Any such arrangement would need ironclad guarantees:
Explicit reaffirmation that Kherson is Ukrainian territory.
Clear reversion clauses.
Binding security commitments from NATO or other guarantors to deter Russian attempts to manipulate the arrangement.
Russian Perspective
Moscow could be drawn to the idea if it allowed continued influence in Kherson without the costs of direct occupation, while also softening sanctions pressure by appearing cooperative. Nevertheless Russia has historically resisted genuine international oversight in contested areas and might only agree if it could shape the mission’s composition and rules—risking a compromised mandate.
Hence such an arrangement would likely ultimately have to be imposed by a "Coalition of the Willing" western nations, because genuine Russian cooperation is unlikely save down the barrel of a gun.
International Will and Capacity
The success of any such plan would rest on whether a coalition of credible states could provide the troops, funds, and political backing for years of sustained engagement.
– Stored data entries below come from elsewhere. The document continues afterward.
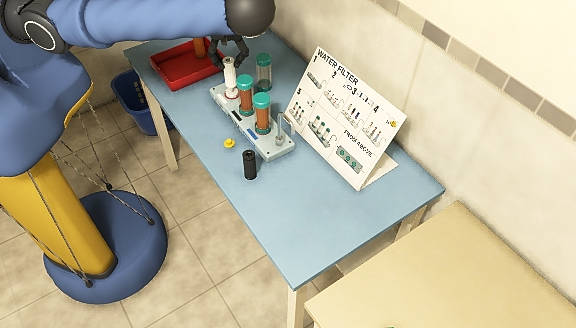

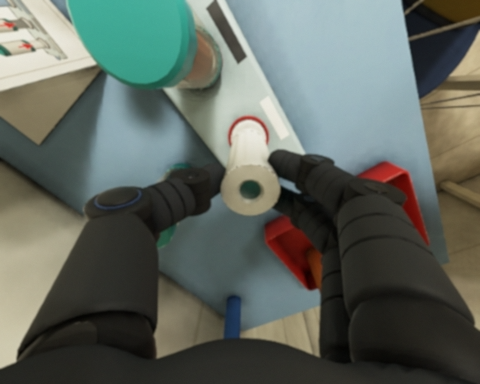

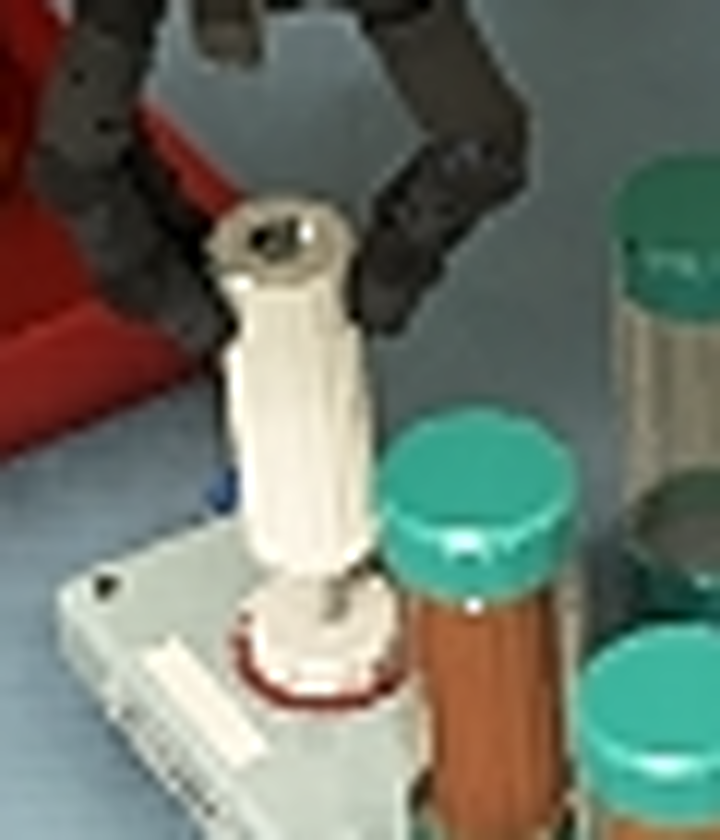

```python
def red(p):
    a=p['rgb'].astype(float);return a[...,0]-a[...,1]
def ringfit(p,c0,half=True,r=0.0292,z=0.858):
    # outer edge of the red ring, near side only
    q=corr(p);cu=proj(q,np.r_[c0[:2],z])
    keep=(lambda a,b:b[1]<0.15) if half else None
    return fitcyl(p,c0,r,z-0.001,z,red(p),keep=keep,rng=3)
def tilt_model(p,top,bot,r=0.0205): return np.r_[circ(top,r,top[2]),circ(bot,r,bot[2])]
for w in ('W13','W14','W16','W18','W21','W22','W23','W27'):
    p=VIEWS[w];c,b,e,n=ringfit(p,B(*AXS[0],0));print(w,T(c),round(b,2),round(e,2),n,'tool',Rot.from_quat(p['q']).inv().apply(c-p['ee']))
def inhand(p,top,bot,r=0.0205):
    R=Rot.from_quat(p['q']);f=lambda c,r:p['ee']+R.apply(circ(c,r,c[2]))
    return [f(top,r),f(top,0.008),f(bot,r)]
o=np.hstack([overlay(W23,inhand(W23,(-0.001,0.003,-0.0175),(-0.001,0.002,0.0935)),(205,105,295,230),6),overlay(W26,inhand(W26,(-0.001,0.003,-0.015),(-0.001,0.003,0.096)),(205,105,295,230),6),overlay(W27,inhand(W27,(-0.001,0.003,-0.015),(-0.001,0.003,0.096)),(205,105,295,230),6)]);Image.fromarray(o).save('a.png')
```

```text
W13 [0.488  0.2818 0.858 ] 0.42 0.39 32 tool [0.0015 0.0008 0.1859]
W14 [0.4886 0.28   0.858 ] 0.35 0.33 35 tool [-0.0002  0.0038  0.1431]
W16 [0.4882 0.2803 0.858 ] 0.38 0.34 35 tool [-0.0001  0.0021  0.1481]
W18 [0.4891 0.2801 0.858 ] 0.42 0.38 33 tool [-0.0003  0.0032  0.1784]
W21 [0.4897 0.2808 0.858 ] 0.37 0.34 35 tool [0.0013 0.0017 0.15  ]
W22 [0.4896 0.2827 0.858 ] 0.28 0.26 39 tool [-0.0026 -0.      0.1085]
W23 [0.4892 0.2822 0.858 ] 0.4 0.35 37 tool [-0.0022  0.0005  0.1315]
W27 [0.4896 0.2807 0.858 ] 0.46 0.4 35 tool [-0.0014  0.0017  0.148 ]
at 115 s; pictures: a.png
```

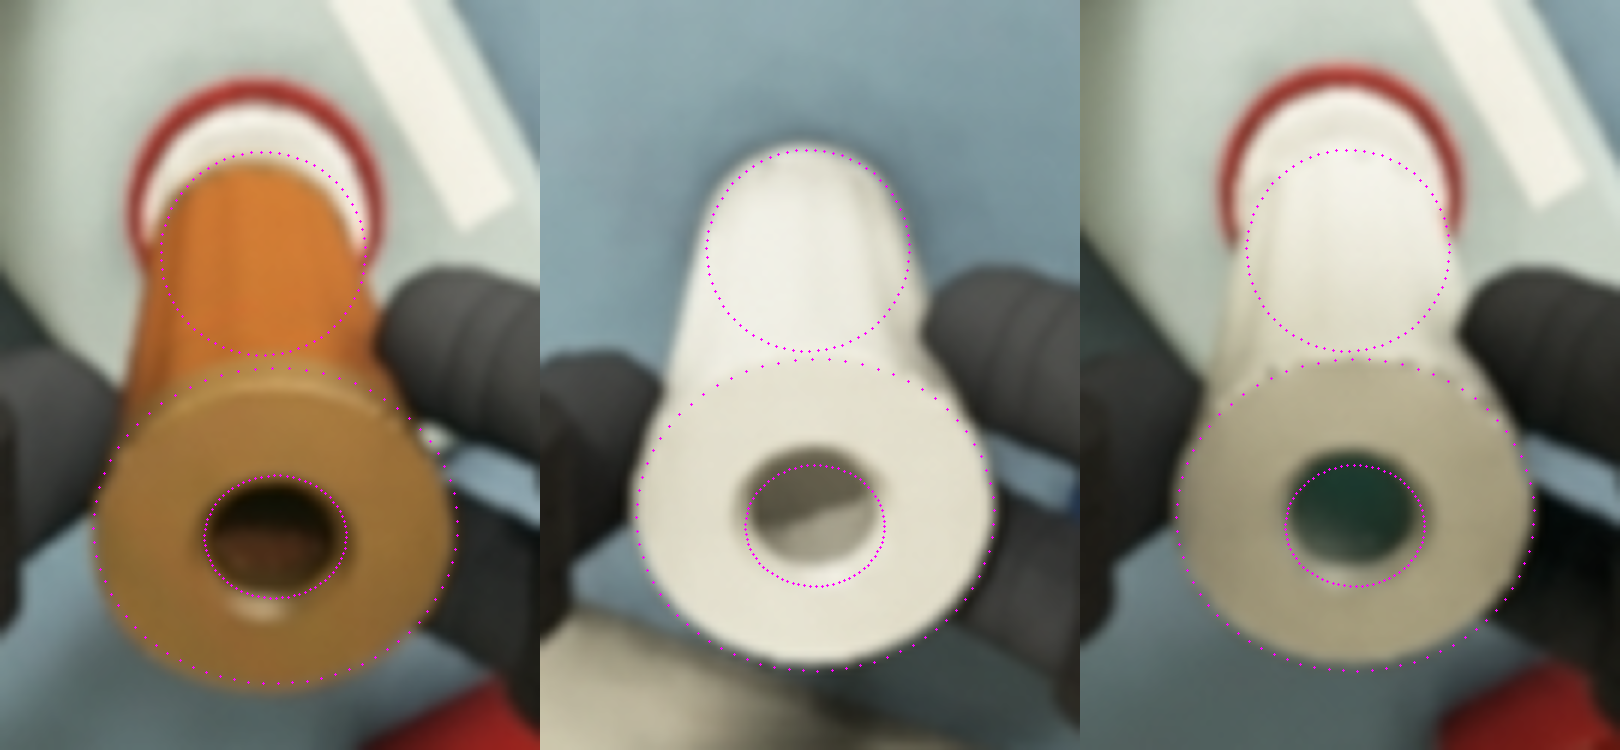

Without this, the mission could deteriorate into a weak, symbolic presence—dangerous for civilians and politically embarrassing for its sponsors.
Nevertheless the current situation in Kherson, with massive destruction, near-daily Russian attacks upon civilians, and a municipal infrastructure comprehensively undermined by Russian intelligence infiltration, that internationalisation, with all the costs it incurs, may be the only way to bring medium to long-term relief to the people of Kherson.
An Experiment in a Complex Conflict
Internationalising Kherson is possible but would require a convergence of political will, diplomatic dexterity, and security resources. It has happened before in contemporary peacekeeping, but it requires strong determination.
If the forthcoming latest round of peace talks in Alaska are to bear fruit, then they will have to discuss a viable future for Kherson. At the current time the city is theoretically under Ukrainian sovereign control but is the victim of Russians just over the river who control the civilians in Kherson by shelling and drone attacks upon civilian administrators who do not do what they want, and by the insididious infilitration of the FSB and GRU, two of Russia's most notorious intelligence agencies. This is not a credible basis for genuine peace in Kherson. An entirely different model for Kherson's future governance after a ceasefire agreement needs to be pursued.